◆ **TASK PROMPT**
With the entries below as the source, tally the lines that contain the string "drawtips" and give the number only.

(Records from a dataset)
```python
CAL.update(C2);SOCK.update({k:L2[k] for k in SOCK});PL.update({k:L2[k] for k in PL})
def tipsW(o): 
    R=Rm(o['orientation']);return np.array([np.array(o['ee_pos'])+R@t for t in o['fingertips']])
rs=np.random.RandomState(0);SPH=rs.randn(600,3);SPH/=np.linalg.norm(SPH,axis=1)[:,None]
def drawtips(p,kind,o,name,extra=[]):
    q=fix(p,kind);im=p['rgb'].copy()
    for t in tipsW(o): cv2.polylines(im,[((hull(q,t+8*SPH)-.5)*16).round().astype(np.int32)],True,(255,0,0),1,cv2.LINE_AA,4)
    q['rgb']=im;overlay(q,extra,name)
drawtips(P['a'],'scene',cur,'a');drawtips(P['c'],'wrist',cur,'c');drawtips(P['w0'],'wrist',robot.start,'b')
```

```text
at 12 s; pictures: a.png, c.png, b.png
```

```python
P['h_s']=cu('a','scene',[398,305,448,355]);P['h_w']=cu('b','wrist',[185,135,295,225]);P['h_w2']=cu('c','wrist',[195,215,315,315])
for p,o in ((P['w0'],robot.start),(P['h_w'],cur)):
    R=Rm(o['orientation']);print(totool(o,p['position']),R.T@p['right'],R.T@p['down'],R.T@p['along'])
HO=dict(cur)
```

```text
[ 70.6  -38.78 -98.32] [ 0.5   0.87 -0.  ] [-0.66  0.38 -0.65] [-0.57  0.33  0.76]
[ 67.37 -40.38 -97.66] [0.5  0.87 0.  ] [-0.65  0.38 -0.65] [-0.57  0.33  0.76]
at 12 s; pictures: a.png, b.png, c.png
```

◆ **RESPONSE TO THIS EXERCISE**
2